马超趁机挣开桎梏,拉我向巷口跑去。
这时我又听到了一声枪响,很轻,像闭合的嘴唇发出“噗”声,然后温热的液体洒满我右半张脸,浓烈刺激的信息素,和血液一同渗进衣服、肌肤。
我没有感受到疼痛,只能感到一股巨力正推着我向前走,我们抢了一辆车,马超把我塞进后座。
直到开出了两个路口,我才反应过来,大叫:“让开,你连方向盘都握不住!”
我赶走驾驶座上的马超,双手握上方向盘,座椅靠垫上还沾着马超的鲜血。属于黑手党夫人的那一部分人格又冒出来,现在最好的选择是把车开到没有监控的荒郊野外,丢下马超,然后一个人逃走。他的特征太明显,黑皮、高个,一头小辫子,哪怕在监控里露个边边角角都会暴露行踪。

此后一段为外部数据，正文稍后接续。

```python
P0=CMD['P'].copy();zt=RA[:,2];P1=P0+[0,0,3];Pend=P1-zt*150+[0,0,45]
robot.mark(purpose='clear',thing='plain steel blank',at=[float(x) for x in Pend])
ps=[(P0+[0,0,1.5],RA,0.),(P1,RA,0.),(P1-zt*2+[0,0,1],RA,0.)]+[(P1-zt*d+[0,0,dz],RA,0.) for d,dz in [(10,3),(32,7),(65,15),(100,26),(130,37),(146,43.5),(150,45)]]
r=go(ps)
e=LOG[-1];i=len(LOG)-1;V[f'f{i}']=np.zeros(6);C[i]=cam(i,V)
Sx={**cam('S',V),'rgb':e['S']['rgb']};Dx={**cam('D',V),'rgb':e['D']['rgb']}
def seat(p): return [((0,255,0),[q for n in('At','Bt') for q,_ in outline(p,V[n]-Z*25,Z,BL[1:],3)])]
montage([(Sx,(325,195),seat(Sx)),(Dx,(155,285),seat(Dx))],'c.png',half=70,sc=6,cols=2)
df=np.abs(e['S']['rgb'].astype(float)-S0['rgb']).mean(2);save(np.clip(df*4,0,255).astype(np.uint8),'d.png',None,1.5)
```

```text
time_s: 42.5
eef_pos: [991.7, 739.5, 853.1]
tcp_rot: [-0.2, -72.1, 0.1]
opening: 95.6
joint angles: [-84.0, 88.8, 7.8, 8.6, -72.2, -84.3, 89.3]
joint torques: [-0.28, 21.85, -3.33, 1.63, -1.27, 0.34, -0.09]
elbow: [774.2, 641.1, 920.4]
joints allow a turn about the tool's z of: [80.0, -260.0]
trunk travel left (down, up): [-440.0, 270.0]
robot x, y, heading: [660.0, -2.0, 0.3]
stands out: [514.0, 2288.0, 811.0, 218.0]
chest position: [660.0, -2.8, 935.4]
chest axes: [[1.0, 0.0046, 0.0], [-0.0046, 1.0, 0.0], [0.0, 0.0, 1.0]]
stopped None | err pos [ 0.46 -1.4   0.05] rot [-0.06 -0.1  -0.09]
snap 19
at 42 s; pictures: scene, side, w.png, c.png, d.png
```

马超在我旁边,皱着眉头,试图神手指进背后的弹孔挖出子弹。车里充满了血腥味和沉闷的喘息,因为失血过多,他脸上日晒出的红晕都变淡了,嘴唇也透出青白。
我犯了好几次病的心脏似乎终于适应了高压环境,在胸腔里妥帖驯服地规律跳动。
“别抠了,你会弄坏伤口。”我随口说,“先找个东西压住,等下处理。”
“只是一点小伤。”马超低声说,“那个狙击手的枪法,真够劲的,差点该打断我脖子……看前两次那样,还以为是个花架子。”
“别说话了。他们不会杀你,也不会杀我,现在郿坞在张辽和马腾手里,他们想要郿坞,死人可当不了肉票。”

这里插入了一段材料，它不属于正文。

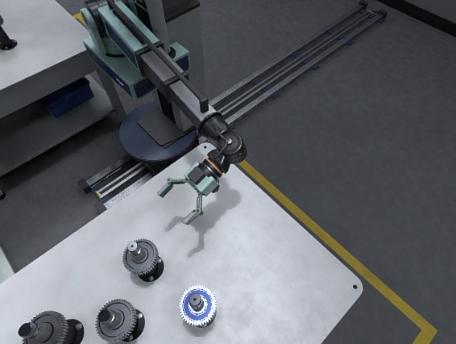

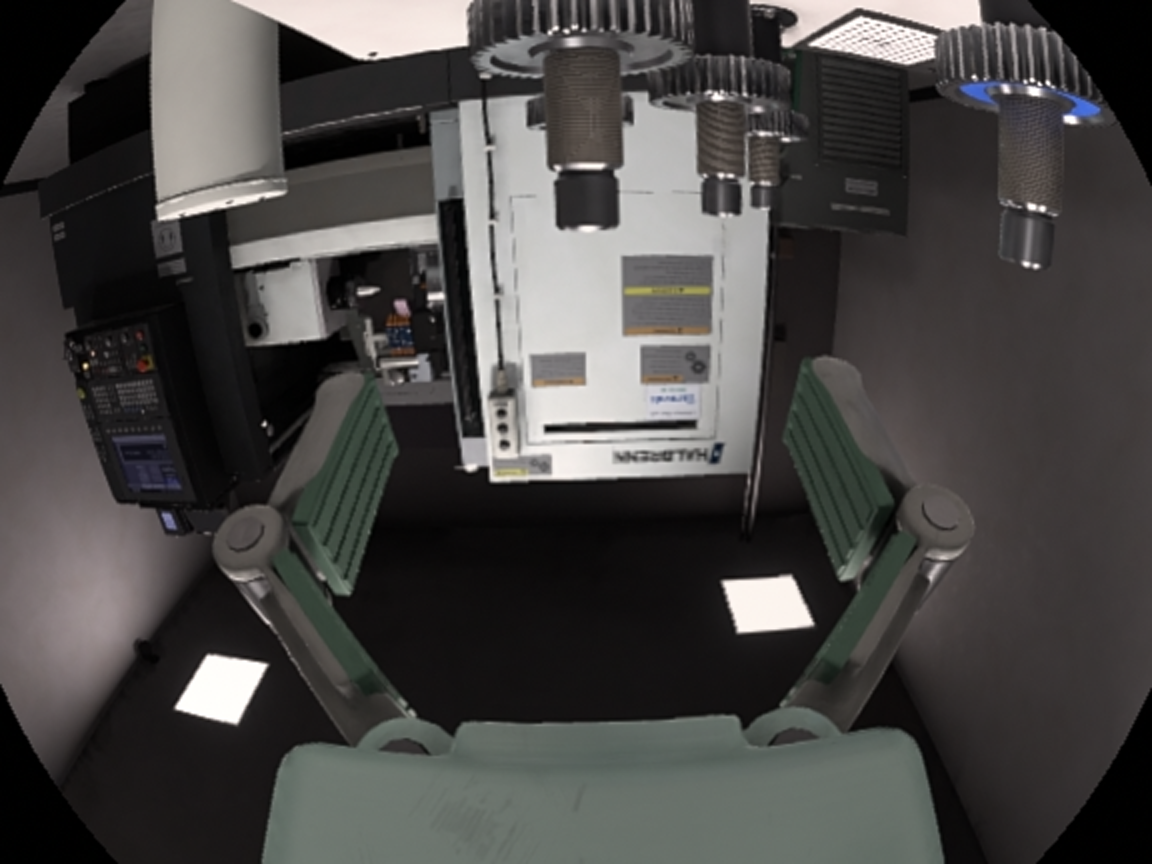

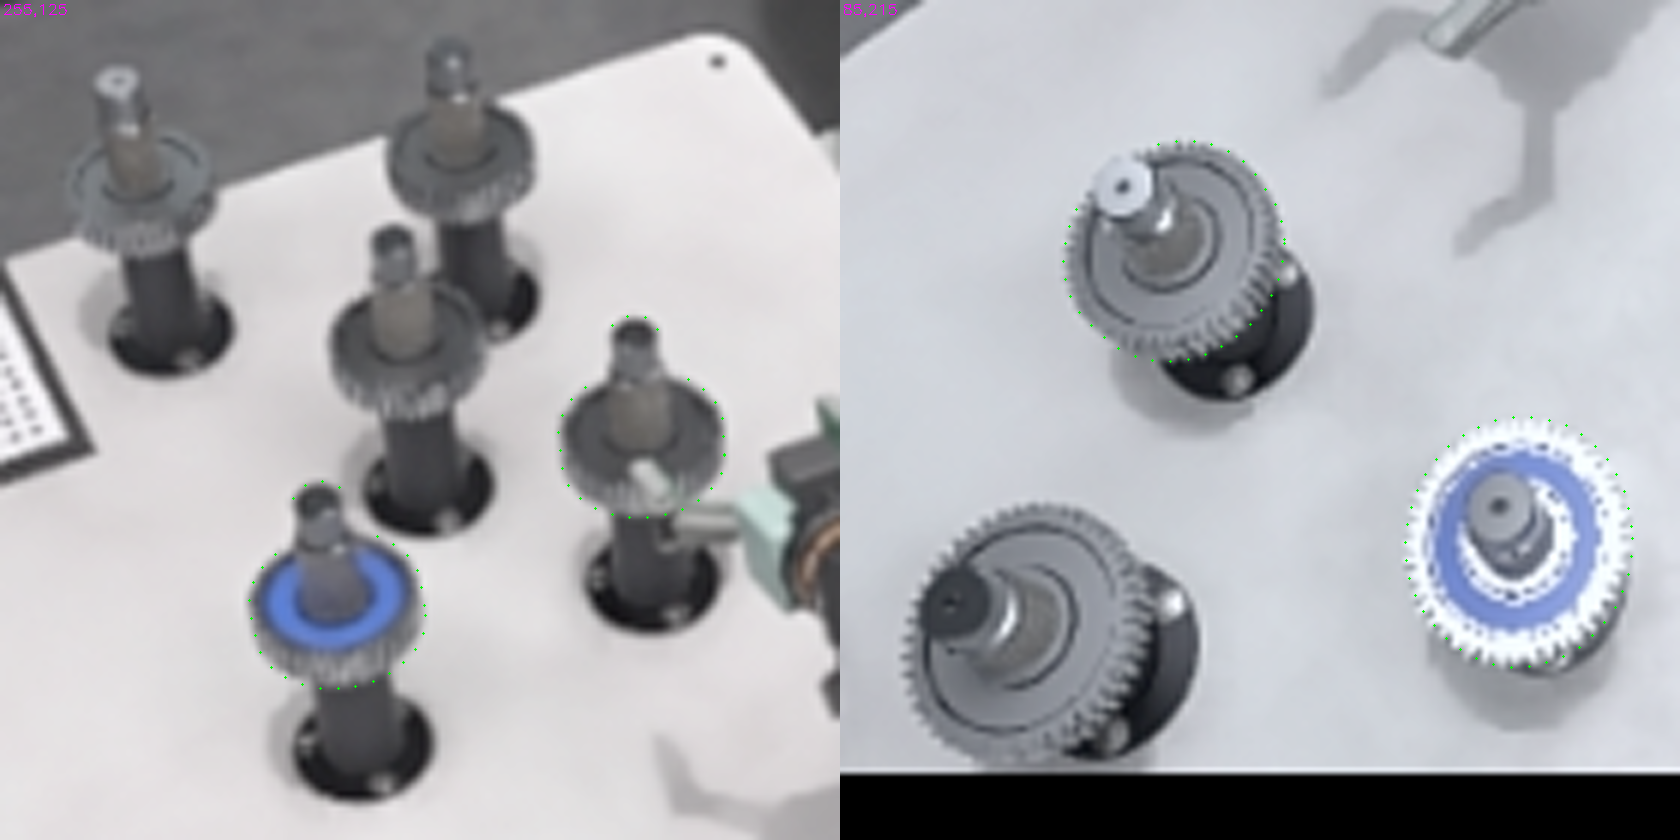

这句话纯粹安慰马超。事实上,很少有拿别人家成年的儿子来当肉票的,尤其像马超这种,家里上有兄长下有弟弟,脑子还不好使,论资排辈或者勾心斗角都拿不到头筹,如果不想屈居在胜家手下,只能出去自立门户。如果被人绑架了拿去和家族换利益,只会沦为弃子或笑柄。
“我可不给他们当肉票,哈——呃!”
马超用两根手指扯开左肩的伤口,流出大量鲜血。